Alina terkikik geli. 'Emang cadel kamu, Ra. Dasar kloningan Mommy, yang begini aja sensian,' batin Alina.
Dengan lembut Alina mengusap kepala Hara. "Udah jangan didengerin, Ra. Biarin aja Kak Qori ngomong apa juga, Hara cuek aja."
"Hala punya kuping, Mom. Jadi pasti kedengelan. Telus kan Hala sayang Kak Qoli. Kata Mommy kan kita gak boleh cuek sama yang kita sayangi," sanggah Hara.
Alina menepuk jidat. Dia lupa jika anak ini pintar sekali membalas perkataan orang lain, iya seperti dirinya. Maka sebagai seorang ibu, ia perlu lebih pintar dari anaknya.
"Hara bukannya kemarin mau ice cream matcha sandwich ya? Gimana kalau kita beli sekarang?"
Mata Hara sempat berbinar sebelum meredup kembali. "Tapi kan nanti auntie Shova mau bawain. Mommy mau ngalihin pembicalaan ya?"
Alina meringis, Hara terlalu pintar. "Bu-bukan begitu, cuma Mommy lupa kalau auntie kamu mau main ke sini."
"Gak perlu dirayu, Tante. Dia harus mengakui kalau dia emang cadel!"
Hara mendelik tajam. "Pelgi kamu! Nanti aku cepat dewasa kalau kamu disini telus!"
Alina mengerutkan kening, "Kok bisa cepat dewasa, Sweetie?"
"Kalo malah-malah telus nanti Hala ubanan Mommy ... yang lambutnya ubanan kan Daddy, kalau Hala ubanan juga, nanti Hala dikila pacal Daddy," Keluh Hara kesal karena ibunya payah, tak mengerti dirinya.
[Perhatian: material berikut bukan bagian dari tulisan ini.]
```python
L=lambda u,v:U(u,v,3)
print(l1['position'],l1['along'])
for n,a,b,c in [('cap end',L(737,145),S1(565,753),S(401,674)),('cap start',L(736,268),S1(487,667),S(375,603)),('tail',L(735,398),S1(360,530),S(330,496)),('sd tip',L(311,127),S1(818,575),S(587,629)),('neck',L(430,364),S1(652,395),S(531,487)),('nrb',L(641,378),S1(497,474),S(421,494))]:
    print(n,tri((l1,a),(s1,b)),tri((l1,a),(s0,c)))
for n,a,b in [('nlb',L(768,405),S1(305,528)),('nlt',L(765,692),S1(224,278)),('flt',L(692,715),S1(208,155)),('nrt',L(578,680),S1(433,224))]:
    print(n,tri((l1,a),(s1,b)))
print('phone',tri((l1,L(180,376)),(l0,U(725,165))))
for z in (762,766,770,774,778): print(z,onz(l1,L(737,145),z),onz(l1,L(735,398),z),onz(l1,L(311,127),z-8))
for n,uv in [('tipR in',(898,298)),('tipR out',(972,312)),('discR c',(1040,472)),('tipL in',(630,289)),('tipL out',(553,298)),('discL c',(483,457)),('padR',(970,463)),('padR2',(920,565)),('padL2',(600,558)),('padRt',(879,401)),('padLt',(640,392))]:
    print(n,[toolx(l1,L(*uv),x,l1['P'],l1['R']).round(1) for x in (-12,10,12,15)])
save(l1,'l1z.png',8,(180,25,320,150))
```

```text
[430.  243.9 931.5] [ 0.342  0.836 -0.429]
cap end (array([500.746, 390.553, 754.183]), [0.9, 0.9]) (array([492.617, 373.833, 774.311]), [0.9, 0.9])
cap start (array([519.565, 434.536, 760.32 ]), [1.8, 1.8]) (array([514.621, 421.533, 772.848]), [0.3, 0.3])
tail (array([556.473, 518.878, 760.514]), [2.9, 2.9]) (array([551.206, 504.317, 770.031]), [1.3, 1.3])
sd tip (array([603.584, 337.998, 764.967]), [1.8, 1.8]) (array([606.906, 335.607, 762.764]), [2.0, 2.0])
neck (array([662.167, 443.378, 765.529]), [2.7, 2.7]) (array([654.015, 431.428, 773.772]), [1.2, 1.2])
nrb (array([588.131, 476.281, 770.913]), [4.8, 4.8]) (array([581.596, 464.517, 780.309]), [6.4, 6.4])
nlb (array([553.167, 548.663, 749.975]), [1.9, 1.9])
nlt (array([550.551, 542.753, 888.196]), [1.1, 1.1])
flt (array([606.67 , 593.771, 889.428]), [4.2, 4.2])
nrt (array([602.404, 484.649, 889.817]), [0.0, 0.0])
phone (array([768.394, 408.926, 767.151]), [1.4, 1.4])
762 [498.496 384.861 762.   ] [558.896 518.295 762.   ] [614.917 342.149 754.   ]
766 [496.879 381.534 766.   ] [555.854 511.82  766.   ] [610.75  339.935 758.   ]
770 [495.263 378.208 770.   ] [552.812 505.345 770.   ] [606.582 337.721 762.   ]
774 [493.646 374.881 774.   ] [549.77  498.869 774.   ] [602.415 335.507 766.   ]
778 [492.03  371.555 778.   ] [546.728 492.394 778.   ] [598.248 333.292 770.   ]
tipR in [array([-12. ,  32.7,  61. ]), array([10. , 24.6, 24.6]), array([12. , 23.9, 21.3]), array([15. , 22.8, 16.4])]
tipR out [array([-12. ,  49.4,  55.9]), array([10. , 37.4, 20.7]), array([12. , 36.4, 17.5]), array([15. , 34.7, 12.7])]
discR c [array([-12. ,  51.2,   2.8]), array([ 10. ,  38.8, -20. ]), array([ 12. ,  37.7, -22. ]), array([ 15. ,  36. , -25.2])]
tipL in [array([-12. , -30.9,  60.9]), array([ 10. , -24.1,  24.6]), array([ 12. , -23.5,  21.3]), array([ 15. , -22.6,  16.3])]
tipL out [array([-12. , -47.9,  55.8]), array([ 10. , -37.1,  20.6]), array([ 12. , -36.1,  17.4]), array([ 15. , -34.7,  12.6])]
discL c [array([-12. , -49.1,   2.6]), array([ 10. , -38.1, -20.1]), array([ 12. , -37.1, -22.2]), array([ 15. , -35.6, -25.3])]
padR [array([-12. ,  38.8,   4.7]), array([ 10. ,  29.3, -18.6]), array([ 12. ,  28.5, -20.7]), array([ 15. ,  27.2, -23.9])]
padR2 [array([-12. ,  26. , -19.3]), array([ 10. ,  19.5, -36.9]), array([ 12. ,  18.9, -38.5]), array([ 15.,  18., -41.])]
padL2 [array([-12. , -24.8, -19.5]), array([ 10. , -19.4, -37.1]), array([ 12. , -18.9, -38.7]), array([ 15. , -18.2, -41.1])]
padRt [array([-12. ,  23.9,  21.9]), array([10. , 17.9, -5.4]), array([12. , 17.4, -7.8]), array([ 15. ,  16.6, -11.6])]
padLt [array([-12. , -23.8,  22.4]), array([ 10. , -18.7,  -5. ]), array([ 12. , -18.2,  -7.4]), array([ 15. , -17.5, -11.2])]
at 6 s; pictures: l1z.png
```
Alina yang kini mengerti, tertawa terbahak-bahak. Hara memang sempat iseng memainkan rambut Asaf ketika ayahnya itu sedang tertidur di kursi sofa ruang tamu. Entah bagaimana rambut Asaf yang baru mau menginjak usia kepala tiga tahun depan sudah ada rambut putihnya. Mungkin karena terlalu banyak bekerja, kurang piknik bisa jadi.
"Kalo kamu ngusir aku, berarti Mama gak jadi kesini. Gak jadi deh, kamu dapat ice cream dari Mama!" ejek Qori sembari menjulurkan lidahnya.
"Assalamualaikum, kesayangan Daddy ... loh, itu kenapa bibirnya Hara maju begitu, Lin?" Asaf yang baru saja sampai sehabis menjemput adiknya dari bandara itu kebingungan melihat Hara cemberut.
"Biasa, Mas. Sensian," jawab Alina.
"Hala gak sensian Mommy! Kak Qoli yang nyebelin, Dad. Hala gak bohong!" seru Hara tak terima.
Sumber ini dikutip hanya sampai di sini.